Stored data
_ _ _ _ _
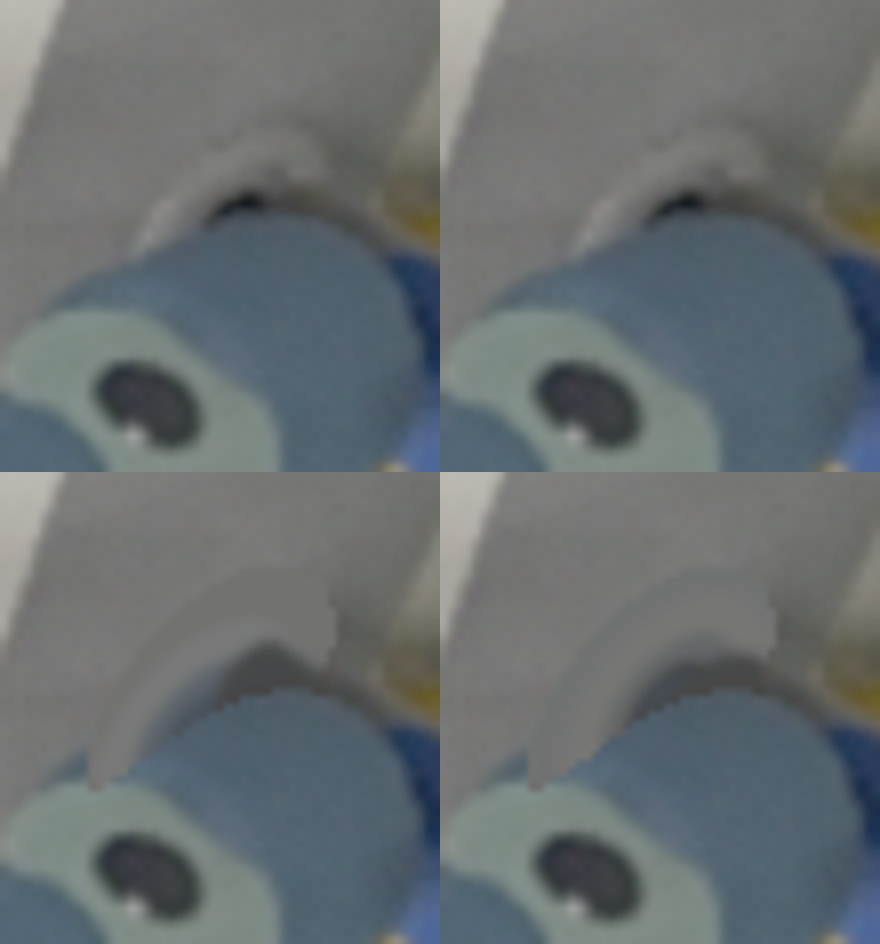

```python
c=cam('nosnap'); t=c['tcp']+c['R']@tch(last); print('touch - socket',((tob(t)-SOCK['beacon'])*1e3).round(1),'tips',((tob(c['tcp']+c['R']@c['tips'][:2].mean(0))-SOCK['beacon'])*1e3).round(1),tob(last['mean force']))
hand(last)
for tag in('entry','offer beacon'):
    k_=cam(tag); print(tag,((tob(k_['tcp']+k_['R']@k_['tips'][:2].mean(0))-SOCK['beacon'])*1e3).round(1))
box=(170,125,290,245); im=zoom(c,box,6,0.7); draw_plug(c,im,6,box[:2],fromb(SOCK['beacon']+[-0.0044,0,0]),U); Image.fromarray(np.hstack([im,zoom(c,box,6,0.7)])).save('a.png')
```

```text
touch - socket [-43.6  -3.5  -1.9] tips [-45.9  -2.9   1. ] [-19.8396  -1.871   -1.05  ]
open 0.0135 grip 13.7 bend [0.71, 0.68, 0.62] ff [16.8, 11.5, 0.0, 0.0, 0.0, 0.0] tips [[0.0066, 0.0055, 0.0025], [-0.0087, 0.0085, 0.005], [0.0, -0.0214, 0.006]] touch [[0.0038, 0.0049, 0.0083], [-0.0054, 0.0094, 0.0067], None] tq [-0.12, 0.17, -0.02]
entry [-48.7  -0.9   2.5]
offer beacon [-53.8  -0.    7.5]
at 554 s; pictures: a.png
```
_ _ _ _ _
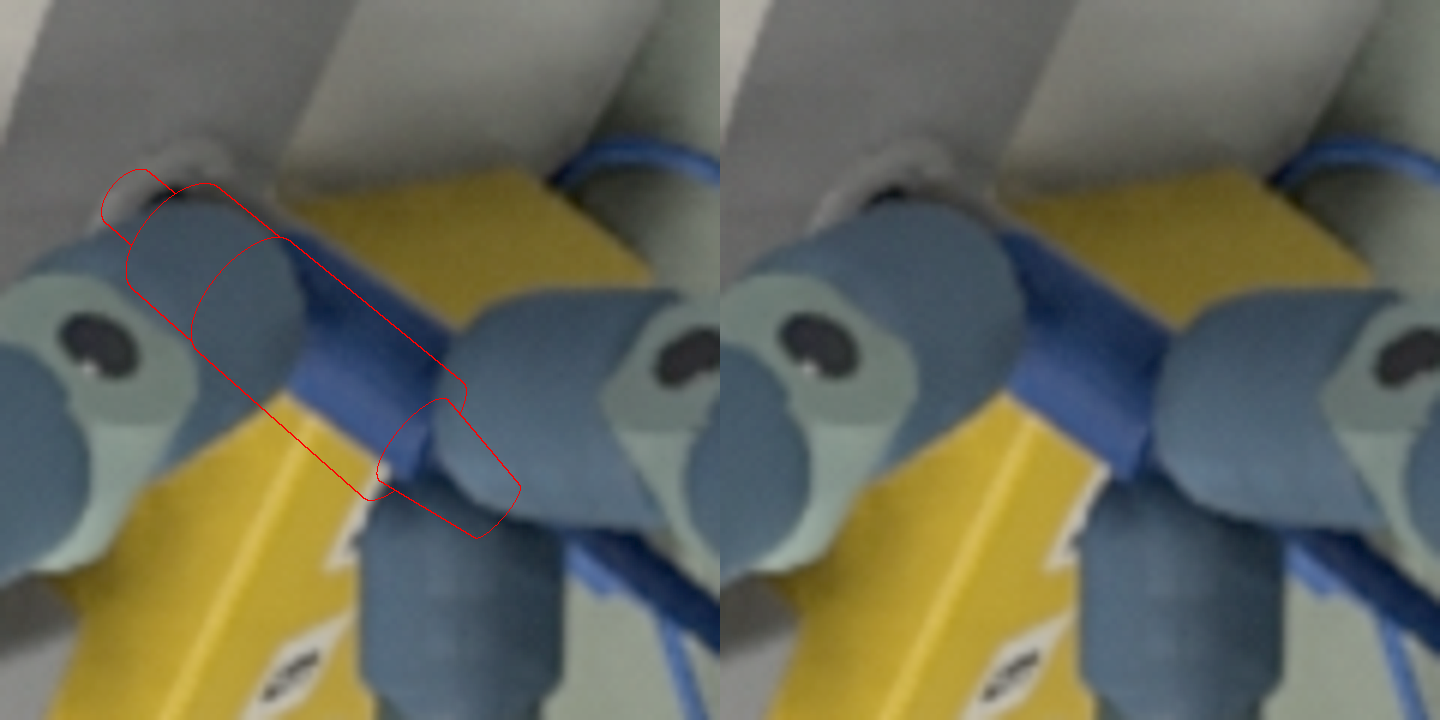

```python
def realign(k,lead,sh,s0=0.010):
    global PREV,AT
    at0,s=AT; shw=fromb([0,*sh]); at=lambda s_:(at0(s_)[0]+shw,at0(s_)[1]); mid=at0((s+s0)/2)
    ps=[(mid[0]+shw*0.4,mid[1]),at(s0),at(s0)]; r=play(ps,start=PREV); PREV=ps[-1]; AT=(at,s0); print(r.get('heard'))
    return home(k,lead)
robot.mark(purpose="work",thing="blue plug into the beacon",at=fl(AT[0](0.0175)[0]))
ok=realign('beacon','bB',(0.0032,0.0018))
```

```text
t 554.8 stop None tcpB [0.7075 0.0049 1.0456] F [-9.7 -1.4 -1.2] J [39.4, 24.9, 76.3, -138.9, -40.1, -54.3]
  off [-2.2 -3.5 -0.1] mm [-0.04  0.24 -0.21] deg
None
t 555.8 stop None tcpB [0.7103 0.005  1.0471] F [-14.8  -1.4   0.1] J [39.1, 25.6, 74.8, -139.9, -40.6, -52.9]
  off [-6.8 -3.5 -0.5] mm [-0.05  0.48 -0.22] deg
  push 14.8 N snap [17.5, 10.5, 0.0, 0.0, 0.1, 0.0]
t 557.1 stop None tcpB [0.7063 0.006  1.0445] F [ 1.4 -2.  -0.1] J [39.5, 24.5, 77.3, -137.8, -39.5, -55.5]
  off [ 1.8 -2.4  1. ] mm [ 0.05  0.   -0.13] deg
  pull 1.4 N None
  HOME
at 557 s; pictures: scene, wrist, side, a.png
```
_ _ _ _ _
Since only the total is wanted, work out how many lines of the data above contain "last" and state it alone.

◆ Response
2